Mr. Brain is inventing "rights" out of whole cloth. Nobody has a Constitutional Right to use the women's toilet--not me, not Mr. Brain, and not anybody else. Standards of public decency are determined by majority rules--and since the majority are by a wide margin heterosexual men and women, it's they who get to write the rules. A reasonable standard (in my opinion) is that people without penises can use the women's toilet if they want to--because people without penises represent no sexual threat to women. Post-op trans women are easily accommodated by this rule. 

These new attacks, however, go further and attempt to attack trans people’s right to transition at all. From attempting to make gender-affirming health care for youth a felony, to designating gender transitions as child abuse, to removing trans health care from Medicaid coverage — the current wave of right-wing attacks on trans health care seek to forcibly detransition people or stop them from ever transitioning in the first place. In this sense, these attacks are aimed at restricting trans people not only in public spaces but also in private ones.

Mr. Brain and I are obviously starting from different places, as his personal webpage shows. He clearly exists somewhere along the LGBTQIA+... spectrum (I don't know enough about it to say where). I conclude he has no children and never will have children, and therefore he knows nothing about being a parent. If he did, he couldn't possibly have written the paragraph quoted above.

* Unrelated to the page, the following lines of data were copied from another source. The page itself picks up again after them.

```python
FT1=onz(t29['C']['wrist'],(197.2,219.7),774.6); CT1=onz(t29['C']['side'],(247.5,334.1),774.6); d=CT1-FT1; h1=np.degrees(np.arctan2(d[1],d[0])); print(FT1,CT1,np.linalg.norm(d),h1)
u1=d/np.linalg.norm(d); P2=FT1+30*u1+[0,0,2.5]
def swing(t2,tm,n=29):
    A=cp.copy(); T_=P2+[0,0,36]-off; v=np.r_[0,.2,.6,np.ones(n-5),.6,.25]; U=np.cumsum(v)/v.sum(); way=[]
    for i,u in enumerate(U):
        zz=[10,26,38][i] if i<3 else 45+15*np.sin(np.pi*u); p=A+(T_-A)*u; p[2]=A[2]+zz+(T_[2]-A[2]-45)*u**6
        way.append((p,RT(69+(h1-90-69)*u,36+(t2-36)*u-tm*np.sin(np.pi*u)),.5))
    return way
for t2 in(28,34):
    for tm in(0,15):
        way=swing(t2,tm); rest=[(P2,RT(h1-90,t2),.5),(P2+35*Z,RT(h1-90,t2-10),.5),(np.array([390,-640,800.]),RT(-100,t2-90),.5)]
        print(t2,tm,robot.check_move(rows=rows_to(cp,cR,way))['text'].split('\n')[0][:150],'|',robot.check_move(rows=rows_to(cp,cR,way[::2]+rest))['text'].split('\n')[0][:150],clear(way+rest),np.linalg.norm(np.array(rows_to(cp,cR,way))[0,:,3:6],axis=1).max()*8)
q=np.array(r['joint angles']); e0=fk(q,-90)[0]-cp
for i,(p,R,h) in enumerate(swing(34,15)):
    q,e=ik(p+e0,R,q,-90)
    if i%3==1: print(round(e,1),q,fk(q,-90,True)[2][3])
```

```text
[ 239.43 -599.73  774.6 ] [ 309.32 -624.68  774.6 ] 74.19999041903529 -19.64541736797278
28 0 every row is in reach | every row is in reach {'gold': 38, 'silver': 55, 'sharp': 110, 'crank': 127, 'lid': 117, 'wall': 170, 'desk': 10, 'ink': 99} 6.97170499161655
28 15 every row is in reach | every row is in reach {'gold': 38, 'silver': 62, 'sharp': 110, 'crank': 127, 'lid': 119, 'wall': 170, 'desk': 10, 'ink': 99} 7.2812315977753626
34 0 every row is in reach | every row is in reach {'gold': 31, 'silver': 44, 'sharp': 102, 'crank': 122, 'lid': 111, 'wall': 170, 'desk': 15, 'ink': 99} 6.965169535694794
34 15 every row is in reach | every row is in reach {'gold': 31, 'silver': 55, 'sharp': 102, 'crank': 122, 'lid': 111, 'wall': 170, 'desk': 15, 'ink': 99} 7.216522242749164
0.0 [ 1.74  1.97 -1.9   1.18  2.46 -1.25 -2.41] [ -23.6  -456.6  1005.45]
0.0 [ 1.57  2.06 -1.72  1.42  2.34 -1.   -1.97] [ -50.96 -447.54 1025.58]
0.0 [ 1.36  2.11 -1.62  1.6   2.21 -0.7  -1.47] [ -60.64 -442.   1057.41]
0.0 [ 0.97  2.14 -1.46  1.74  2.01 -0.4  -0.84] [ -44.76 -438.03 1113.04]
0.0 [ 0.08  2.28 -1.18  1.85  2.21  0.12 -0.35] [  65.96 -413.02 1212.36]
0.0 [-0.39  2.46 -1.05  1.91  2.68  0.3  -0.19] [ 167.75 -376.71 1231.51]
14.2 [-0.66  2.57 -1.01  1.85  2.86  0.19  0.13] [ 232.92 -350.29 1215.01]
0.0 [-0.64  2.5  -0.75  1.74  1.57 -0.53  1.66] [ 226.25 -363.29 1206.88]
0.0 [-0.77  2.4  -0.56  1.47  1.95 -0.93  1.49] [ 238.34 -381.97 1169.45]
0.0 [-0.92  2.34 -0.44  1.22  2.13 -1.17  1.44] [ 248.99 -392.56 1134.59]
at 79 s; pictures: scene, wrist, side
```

I, meanwhile, have children and now grandchildren. Like all parents, I want my children to grow up to be successful and fertile adults. That is, I want grandchildren. I definitely don't want my kids or my grandkids to decide, on their own and at a prepubescent age, to volunteer for irreversible infertility treatments. What Mr. Brain calls "gender-affirming care" really is a felony--as is castrating young boys against their or their parents' wishes.

Given his life history, I'll forgive Mr. Brain for not understanding that. But his opinion will never gain traction among people with children and grandchildren. It's a political lost cause, restricted to the remotest regions of the academic/petty bourgeois Left.

Finally, a comment on pronouns. Mr. Brain, in his CV (pdf), asks that I refer to him as "They" or "Them". I refuse to do that because it's ungrammatical, and Mr. Brain--for all his travails--has no authority to change the rules of English grammar. Like toilet usage, when it comes to grammar it's the majority who get to determine how language gets used.

More--and specific to this blog--one of my purposes here is civil discourse. For that reason I always address my interlocutors with an honorific--usually Mr. or Ms. It's a token of respect despite disagreements. There is no honorific (that I know of) for "they" intended as a singular pronoun. Since our friend has chosen "Ezra" as his given name--commonly associated with men--I have used the corresponding pronoun and honorific: Mr. Brain.